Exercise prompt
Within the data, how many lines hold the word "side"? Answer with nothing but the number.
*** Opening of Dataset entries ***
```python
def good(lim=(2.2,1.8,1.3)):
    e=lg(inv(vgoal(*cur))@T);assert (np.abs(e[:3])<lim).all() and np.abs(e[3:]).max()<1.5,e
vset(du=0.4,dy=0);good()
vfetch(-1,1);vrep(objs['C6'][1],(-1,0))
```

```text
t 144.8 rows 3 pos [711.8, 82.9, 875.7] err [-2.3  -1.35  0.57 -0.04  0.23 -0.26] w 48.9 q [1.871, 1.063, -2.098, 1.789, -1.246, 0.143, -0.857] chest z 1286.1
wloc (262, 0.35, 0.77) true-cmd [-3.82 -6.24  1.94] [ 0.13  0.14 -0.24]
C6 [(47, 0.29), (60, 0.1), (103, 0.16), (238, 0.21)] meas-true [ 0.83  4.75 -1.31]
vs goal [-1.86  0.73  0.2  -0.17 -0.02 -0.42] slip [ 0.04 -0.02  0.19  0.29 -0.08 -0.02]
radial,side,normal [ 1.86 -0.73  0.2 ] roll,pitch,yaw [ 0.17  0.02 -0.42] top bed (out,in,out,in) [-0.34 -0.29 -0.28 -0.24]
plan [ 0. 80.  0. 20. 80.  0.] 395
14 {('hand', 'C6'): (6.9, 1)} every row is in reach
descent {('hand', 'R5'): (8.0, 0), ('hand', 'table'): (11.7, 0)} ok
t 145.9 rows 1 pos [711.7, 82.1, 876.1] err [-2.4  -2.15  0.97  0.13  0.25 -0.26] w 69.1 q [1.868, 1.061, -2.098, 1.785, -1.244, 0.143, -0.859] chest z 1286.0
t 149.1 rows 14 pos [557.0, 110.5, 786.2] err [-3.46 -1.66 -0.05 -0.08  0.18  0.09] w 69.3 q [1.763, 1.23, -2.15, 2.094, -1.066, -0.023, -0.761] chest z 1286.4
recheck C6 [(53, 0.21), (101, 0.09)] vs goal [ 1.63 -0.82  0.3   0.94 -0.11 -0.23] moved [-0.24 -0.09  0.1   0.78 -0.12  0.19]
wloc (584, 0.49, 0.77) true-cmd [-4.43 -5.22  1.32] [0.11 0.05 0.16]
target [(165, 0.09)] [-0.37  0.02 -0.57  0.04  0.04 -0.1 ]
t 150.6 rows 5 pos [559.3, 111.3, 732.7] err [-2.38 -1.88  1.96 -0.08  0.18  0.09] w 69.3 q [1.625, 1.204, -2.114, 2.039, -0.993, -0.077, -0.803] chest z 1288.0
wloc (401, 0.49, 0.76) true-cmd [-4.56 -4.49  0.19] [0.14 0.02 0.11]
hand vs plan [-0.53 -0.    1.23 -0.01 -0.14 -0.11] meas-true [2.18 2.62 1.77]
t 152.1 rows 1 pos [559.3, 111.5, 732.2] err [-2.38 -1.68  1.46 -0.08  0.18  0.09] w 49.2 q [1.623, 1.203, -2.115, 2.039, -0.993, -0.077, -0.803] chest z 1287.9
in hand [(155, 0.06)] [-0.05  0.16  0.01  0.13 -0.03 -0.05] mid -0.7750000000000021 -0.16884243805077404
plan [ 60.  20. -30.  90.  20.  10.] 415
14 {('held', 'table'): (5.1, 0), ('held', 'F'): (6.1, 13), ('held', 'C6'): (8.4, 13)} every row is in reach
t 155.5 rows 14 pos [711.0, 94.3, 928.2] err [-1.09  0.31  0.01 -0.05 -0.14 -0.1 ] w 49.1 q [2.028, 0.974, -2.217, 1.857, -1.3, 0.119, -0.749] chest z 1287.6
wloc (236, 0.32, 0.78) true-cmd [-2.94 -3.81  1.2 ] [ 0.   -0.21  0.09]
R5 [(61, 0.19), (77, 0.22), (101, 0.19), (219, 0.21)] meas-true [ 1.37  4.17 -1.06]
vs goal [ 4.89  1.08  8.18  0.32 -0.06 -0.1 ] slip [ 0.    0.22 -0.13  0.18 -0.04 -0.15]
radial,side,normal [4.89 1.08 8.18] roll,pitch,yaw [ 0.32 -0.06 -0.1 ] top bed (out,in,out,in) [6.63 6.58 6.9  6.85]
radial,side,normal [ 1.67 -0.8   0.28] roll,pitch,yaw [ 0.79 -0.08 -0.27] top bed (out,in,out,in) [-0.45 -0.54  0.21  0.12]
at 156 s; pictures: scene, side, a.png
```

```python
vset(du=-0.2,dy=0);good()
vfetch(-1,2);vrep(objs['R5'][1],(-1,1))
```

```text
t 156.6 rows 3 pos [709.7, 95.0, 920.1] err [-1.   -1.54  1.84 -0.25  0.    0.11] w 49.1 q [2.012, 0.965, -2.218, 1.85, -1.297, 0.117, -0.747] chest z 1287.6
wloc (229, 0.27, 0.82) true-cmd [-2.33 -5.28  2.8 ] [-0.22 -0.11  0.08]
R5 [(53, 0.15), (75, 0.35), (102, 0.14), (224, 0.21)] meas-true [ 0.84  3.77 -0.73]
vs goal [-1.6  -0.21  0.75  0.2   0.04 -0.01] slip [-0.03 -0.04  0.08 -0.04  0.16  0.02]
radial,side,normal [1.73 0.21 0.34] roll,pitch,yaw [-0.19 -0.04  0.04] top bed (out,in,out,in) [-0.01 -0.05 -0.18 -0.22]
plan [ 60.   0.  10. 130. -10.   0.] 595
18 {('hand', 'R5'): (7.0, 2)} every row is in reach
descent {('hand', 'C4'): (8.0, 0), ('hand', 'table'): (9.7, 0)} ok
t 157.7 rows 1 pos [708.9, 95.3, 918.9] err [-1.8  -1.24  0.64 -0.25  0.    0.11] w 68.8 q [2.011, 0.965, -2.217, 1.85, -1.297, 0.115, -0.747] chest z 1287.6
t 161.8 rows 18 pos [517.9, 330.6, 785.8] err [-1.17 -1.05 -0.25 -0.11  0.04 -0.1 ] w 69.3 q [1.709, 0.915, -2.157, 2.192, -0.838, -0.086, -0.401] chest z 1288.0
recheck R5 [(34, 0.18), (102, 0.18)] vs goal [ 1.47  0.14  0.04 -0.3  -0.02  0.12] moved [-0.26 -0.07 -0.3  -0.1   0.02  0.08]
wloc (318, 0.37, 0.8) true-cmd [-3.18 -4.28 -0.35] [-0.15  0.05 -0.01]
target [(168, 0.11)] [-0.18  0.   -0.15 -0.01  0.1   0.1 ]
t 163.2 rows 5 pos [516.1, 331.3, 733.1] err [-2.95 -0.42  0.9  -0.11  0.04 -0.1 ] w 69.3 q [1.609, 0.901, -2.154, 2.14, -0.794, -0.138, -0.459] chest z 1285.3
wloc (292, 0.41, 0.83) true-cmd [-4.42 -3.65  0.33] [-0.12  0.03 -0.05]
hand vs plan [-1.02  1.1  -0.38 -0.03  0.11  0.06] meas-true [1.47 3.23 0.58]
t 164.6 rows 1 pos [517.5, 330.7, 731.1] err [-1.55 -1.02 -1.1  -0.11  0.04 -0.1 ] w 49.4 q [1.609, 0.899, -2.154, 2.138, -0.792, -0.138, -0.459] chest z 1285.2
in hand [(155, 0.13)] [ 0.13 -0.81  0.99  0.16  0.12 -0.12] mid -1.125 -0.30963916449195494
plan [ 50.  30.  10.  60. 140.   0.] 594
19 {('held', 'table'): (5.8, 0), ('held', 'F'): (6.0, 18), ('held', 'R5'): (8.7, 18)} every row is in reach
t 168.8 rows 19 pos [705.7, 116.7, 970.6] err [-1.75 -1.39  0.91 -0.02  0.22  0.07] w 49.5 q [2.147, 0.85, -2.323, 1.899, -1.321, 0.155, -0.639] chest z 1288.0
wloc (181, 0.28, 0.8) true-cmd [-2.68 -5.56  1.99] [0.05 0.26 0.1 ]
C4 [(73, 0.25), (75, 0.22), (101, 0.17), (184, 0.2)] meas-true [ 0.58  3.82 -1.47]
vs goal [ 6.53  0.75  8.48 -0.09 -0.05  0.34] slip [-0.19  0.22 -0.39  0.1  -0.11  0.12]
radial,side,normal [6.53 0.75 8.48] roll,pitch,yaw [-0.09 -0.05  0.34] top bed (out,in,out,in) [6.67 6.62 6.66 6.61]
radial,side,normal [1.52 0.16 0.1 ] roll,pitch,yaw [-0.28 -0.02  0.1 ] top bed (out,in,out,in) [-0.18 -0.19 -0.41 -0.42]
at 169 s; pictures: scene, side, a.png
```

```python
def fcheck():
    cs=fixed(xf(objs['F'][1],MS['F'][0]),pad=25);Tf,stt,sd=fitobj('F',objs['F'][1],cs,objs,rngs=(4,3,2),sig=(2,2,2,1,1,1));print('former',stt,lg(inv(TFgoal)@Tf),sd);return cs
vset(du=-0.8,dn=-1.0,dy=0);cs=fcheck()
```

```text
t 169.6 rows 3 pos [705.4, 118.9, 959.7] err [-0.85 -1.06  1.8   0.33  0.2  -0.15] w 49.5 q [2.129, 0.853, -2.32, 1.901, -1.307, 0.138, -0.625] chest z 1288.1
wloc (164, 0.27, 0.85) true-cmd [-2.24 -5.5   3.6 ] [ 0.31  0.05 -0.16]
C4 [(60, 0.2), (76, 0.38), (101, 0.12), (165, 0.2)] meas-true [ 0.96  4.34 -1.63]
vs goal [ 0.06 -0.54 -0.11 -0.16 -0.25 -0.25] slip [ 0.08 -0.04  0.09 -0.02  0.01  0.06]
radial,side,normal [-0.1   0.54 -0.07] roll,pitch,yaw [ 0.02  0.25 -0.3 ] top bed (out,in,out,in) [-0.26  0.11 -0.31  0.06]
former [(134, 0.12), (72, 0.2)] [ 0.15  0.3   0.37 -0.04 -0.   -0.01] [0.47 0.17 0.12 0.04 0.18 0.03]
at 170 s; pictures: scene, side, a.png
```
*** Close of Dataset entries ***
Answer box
10